Шаурину было, что ответить, но он молчал, ибо его слова станут солью на открытую рану. Не верил, что она все пережила, как пыталась его убедить. Об этом говорили ее глаза. Полные боли и безысходности. И этому дядюшке, который якобы ее любит, — не верил. Как можно любить где-то глубоко внутри? Он не понимал. Это не любовь. Его отец тоже достаточно замкнутый человек и далеко не всеми переживаниями делится. Но в его любви к жене и детям не приходится сомневаться. И да, Алёна права, Ваня не знает, не понимает, что значит быть ненужным, нелюбимым.

Какая-то необъяснимая злость захлестнула его, и Шаурин поднялся с кровати, будто его подкинули. Злость на всю ее уродливую семейку и обида за маленькую девочку. Взрослую Алёну он не жалел, не мог. Может, потому что она сама себя не желала, не жаловалась. Он такой ее полюбил.

— Ваня, а ты детей хочешь? — вдруг спросила Алёна, нарушая тягостную тишину.

— Конечно. И не одного.

Он ответил спокойно. Но лучше бы она не спрашивала.

Раньше молчала, ничего толком не рассказывала о себе, боясь, что Ваня ее не поймет, а теперь — что поймет. Страшно представить, что будет, когда он наконец осознает насколько они разные. Насколько они на самом деле не подходят друг другу для жизни. Сейчас Шаурин еще тешит себя иллюзиями что-то изменить. Чувствовала: какие-то вещи его раздражают, но он спускает все на тормозах. И лишь потому что пребывает в уверенности – когда-нибудь это прекратится… или, что он сможет это прекратить.

Но Алёна не изменится никогда. Такие, как она, не меняются. Вышла уже она из того пластичного возраста, когда человеку можно что-то привить, вживить. Слишком толста стала ее кожа для подобных инъекций.

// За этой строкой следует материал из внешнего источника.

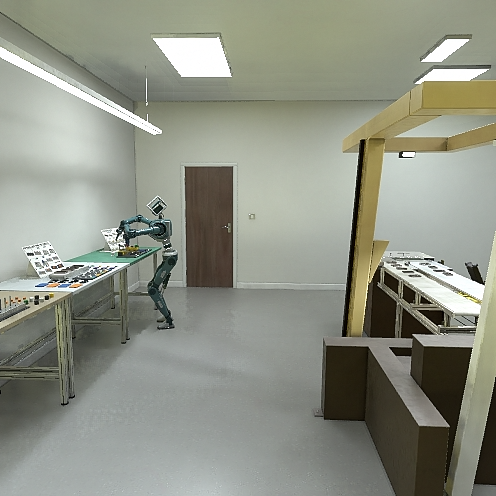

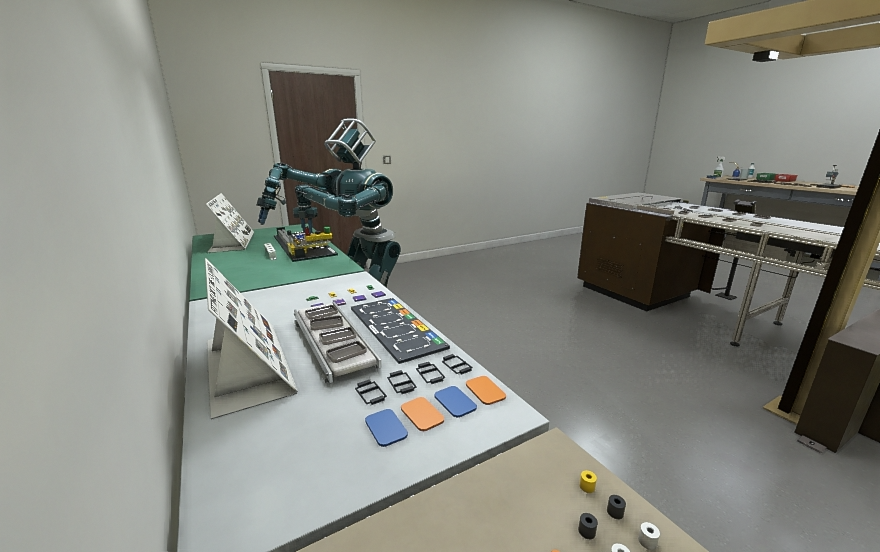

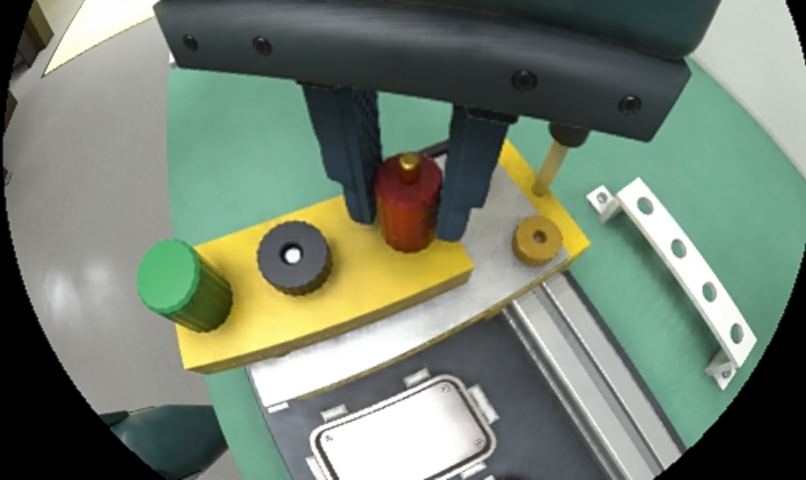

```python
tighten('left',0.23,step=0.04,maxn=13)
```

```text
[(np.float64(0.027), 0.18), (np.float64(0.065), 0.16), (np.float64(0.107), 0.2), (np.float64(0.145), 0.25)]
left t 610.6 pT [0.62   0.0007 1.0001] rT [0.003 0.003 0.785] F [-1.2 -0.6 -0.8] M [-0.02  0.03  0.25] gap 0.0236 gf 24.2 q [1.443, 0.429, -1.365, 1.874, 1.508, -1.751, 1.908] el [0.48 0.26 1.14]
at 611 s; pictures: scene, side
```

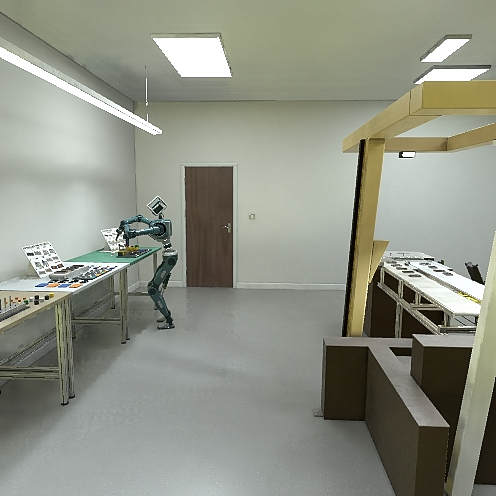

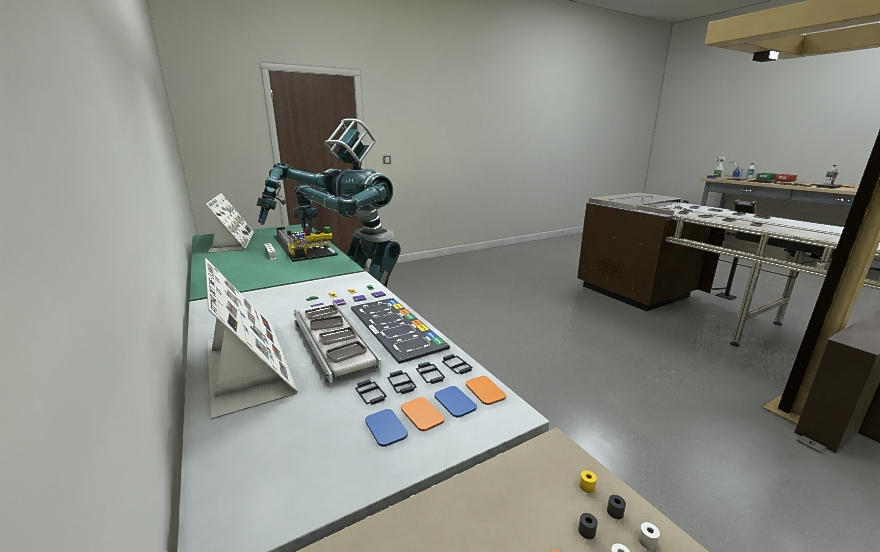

Кажется, всю свою жизнь до Шаурина она шла босиком. Научилась по камням и стеклам ступать без боли. Научилась ничего не чувствовать. И вот появились у нее красивые модные туфли. Вроде бы, по размеру. И любимые. И нужны. А все равно – ноги в них до крови сбиваются.

— Мне не нравится это… что ты сейчас такая. Еще недавно светилась от счастья, а сейчас как в воду опущенная. Что делать?

Он остановился перед ней в напряжении, как будто правда готовился к каким-то решительным действиям.

Алёна горько усмехнулась и спустила ноги на пол, подвинувшись к краю кровати. Движения ее были тяжелыми, словно доставляли боль или значительное неудобство.

В желудке стало неспокойно. На сердце тоже. Так всегда – когда она пыталась примерить на себя новую жизнь (заодно вспоминая свое исковерканное детство), — будто оказывалась меж бетонных плит, которые сжимались, грозя ее раздавить, расплющить.

Ваня присел на корточки и сжал ее тонкие запястья. Чуть вздернул подбородок, без слов повторяя вопрос.

— Я не знаю, Ваня. Я не знаю!.. — повторила с заметным отчаянием.

За плечами все еще порхали уродливые воспоминания далекого прошлого, а перед ней ее любимый Ваня, смотрящий прямо в глаза тем непереносимым гипнотическим взглядом. И взгляд этот, казалось, доставал до самого дна души. Куда сама Алёна старалась не заглядывать.